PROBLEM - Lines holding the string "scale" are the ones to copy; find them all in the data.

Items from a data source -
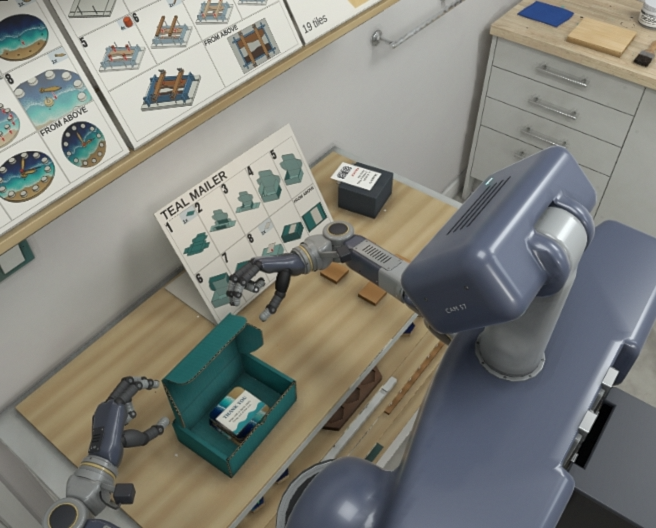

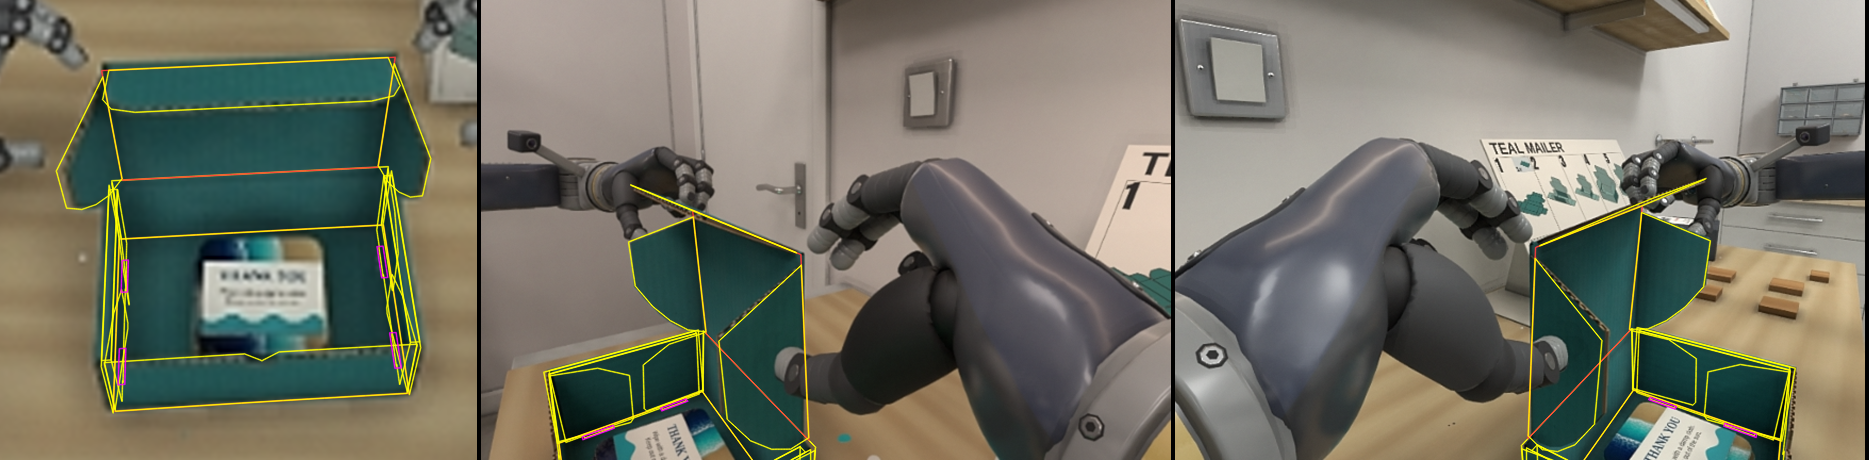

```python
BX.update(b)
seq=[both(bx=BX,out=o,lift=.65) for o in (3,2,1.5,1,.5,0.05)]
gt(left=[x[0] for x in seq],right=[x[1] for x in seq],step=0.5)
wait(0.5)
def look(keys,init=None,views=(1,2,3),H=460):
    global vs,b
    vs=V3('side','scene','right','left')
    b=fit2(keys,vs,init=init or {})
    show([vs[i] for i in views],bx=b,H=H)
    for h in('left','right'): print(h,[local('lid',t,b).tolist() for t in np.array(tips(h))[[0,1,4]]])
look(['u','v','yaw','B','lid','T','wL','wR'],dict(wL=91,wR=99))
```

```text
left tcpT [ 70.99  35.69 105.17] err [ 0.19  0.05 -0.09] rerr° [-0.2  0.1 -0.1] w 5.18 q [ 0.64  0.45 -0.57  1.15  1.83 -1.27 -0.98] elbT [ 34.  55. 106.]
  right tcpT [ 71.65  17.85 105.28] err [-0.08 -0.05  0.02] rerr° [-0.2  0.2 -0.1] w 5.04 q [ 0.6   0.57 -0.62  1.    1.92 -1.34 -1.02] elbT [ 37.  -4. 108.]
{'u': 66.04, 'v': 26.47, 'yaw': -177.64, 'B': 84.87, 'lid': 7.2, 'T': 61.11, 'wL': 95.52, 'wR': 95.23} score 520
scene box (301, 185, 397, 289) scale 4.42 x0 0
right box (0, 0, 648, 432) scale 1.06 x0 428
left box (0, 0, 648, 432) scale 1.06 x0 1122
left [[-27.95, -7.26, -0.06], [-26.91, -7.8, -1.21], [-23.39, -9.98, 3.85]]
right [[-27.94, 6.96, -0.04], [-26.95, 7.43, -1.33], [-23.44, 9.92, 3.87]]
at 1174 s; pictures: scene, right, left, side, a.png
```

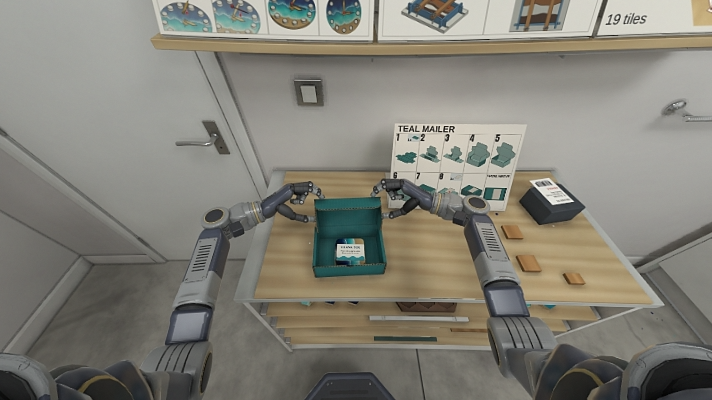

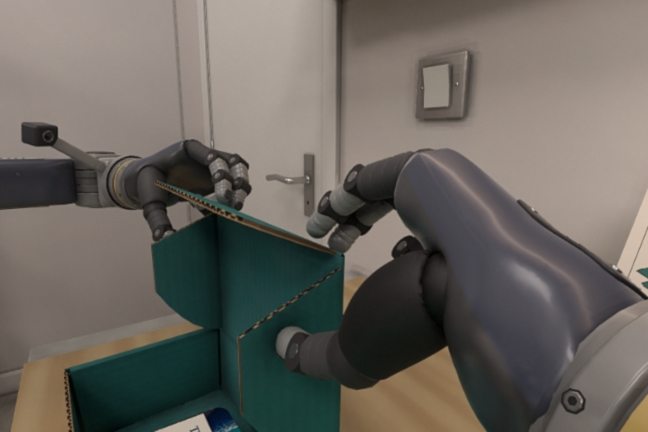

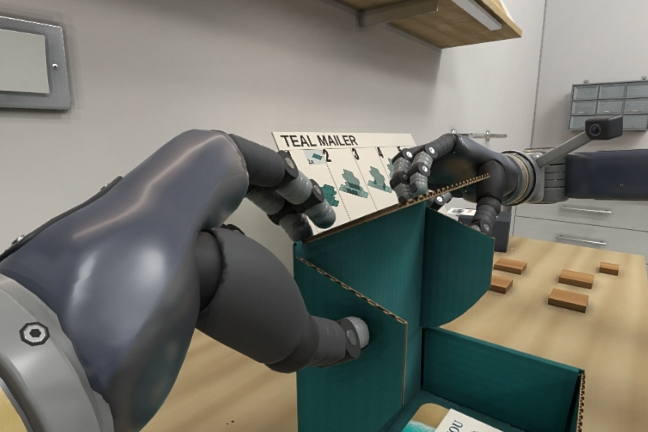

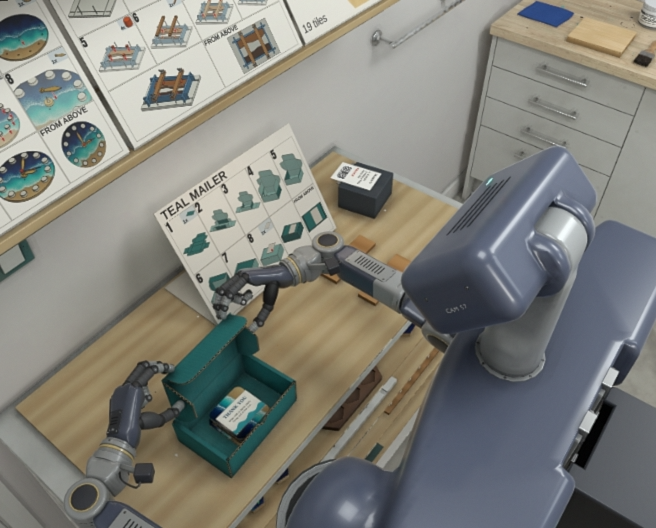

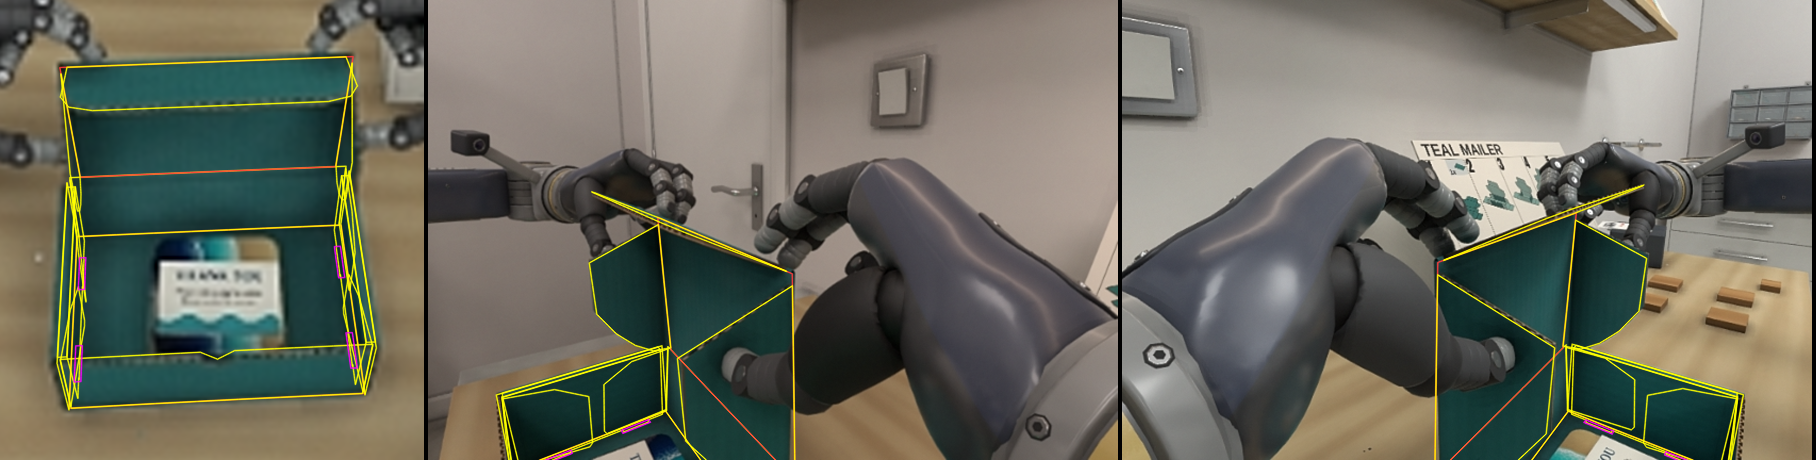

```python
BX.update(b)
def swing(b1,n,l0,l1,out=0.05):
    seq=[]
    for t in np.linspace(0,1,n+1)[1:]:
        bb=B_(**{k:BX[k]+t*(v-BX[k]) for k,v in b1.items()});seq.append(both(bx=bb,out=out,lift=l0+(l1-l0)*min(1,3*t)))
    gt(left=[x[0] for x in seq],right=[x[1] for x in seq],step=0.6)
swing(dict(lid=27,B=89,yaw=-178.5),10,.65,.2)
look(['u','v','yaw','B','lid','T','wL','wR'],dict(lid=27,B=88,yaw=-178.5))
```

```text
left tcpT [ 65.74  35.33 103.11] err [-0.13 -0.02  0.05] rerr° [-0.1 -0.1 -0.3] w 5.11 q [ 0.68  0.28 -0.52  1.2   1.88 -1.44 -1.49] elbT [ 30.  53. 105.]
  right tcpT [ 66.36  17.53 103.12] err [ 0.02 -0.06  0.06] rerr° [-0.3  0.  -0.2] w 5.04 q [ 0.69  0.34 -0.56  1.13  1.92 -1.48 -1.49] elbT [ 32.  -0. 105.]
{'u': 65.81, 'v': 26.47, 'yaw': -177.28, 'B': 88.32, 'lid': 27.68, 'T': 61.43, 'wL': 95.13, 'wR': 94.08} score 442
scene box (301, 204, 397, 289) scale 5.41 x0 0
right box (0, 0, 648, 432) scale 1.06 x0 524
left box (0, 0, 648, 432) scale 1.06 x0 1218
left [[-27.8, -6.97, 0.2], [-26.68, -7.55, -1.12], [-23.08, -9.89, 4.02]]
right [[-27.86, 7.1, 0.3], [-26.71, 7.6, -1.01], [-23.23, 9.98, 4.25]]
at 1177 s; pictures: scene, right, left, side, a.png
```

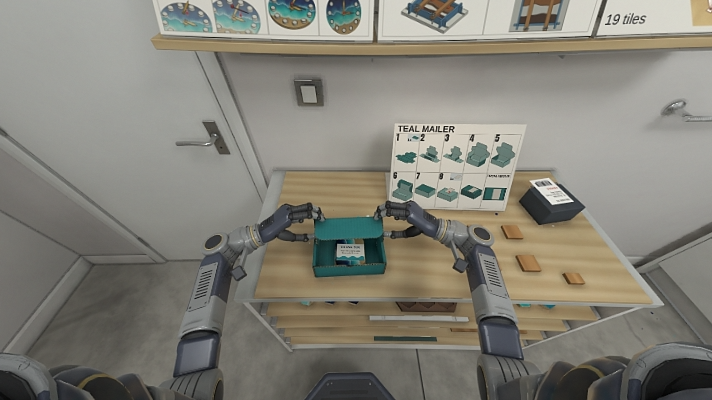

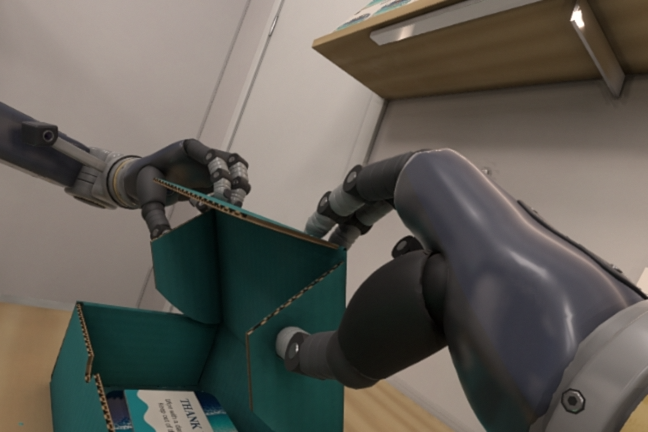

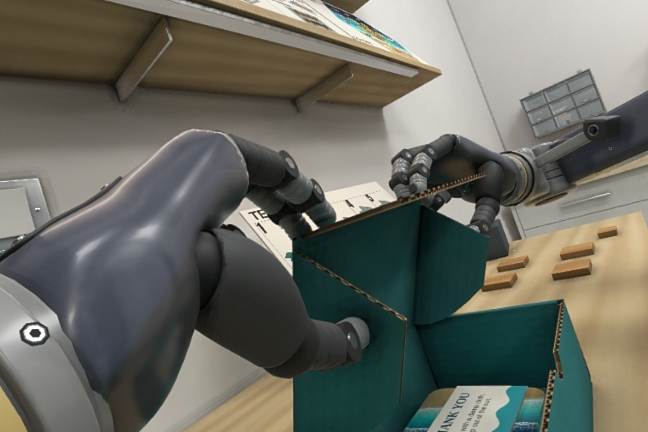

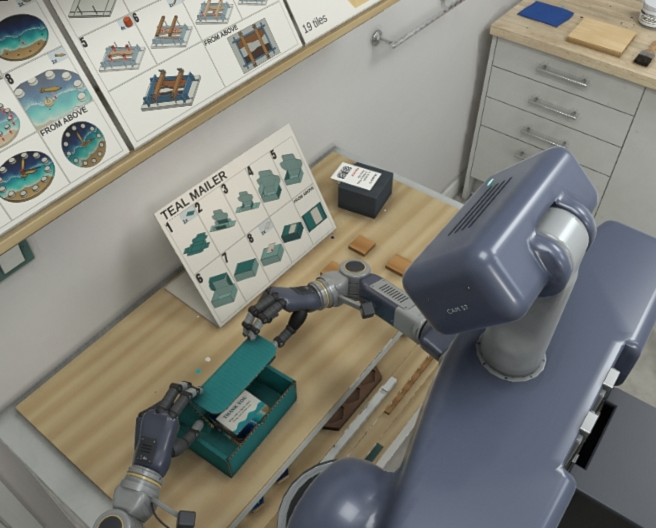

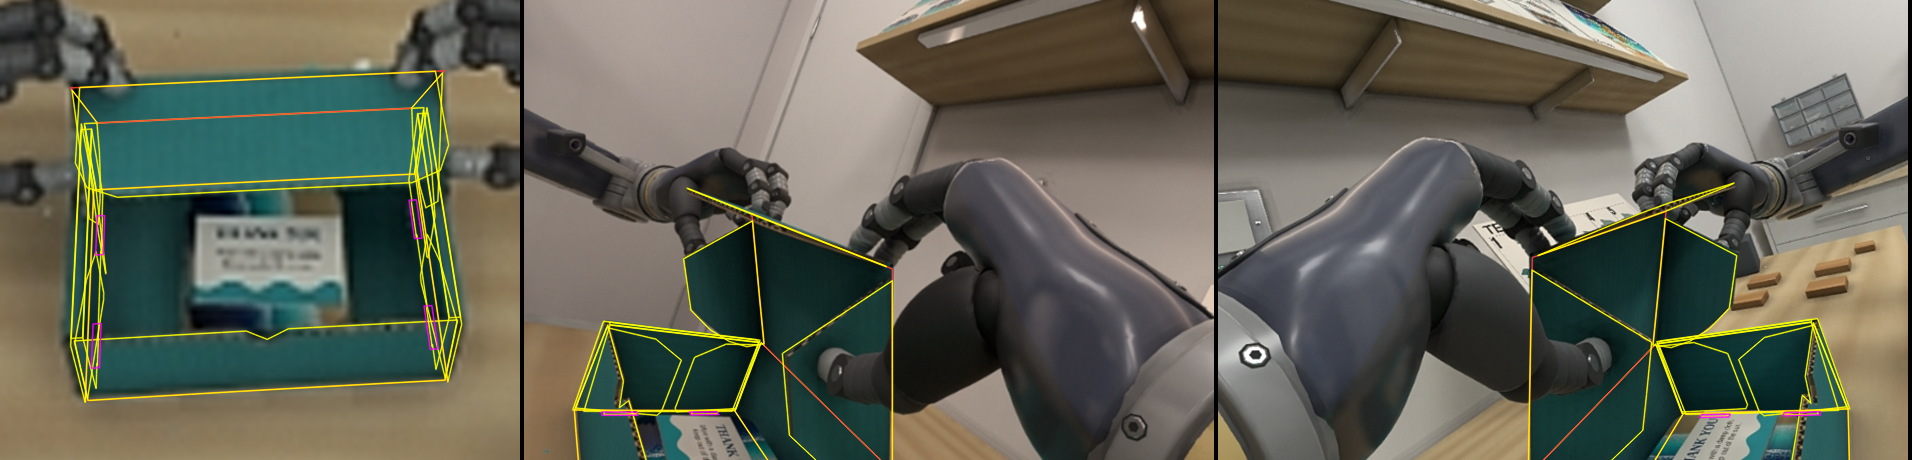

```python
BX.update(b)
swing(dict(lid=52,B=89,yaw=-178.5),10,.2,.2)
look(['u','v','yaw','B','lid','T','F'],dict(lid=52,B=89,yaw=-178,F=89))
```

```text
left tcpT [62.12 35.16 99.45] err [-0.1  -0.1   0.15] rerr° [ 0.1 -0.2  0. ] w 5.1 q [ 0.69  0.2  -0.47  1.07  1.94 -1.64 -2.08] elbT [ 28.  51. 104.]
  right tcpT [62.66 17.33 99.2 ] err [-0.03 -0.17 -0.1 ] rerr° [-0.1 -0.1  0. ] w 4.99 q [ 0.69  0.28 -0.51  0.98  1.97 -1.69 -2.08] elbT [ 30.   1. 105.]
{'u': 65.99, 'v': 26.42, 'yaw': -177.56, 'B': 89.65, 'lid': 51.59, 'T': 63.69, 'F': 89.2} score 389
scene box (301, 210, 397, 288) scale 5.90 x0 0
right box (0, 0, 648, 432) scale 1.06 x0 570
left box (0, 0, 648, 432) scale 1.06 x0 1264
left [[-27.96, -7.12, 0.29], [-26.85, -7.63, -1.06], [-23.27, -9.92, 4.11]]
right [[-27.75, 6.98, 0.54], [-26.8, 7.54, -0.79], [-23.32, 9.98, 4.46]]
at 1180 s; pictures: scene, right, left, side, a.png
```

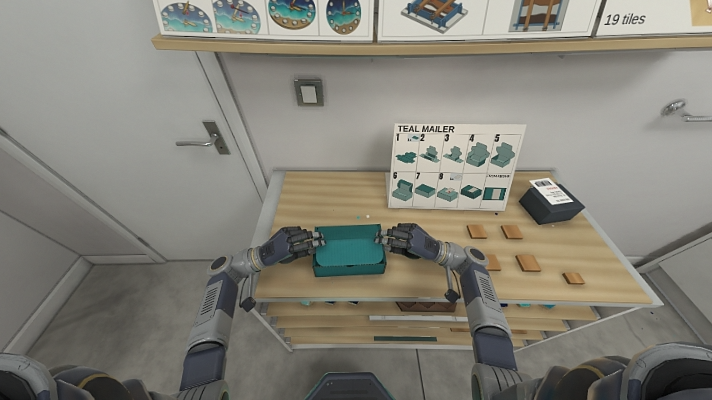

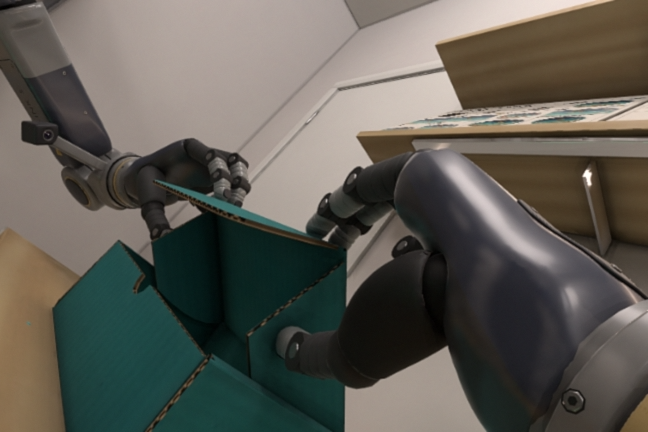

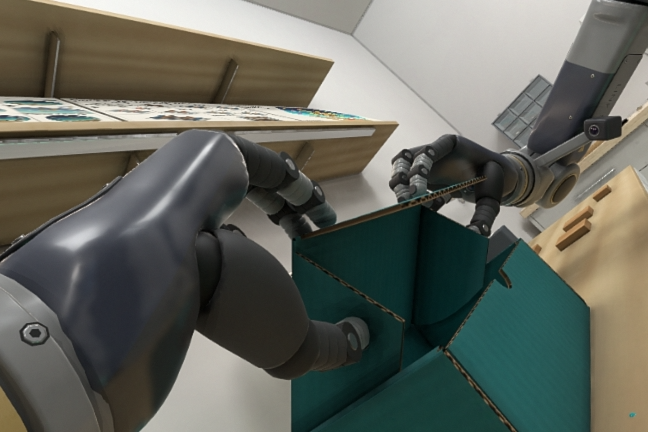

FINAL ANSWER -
scene box (301, 185, 397, 289) scale 4.42 x0 0
right box (0, 0, 648, 432) scale 1.06 x0 428
left box (0, 0, 648, 432) scale 1.06 x0 1122
scene box (301, 204, 397, 289) scale 5.41 x0 0
right box (0, 0, 648, 432) scale 1.06 x0 524
left box (0, 0, 648, 432) scale 1.06 x0 1218
scene box (301, 210, 397, 288) scale 5.90 x0 0
right box (0, 0, 648, 432) scale 1.06 x0 570
left box (0, 0, 648, 432) scale 1.06 x0 1264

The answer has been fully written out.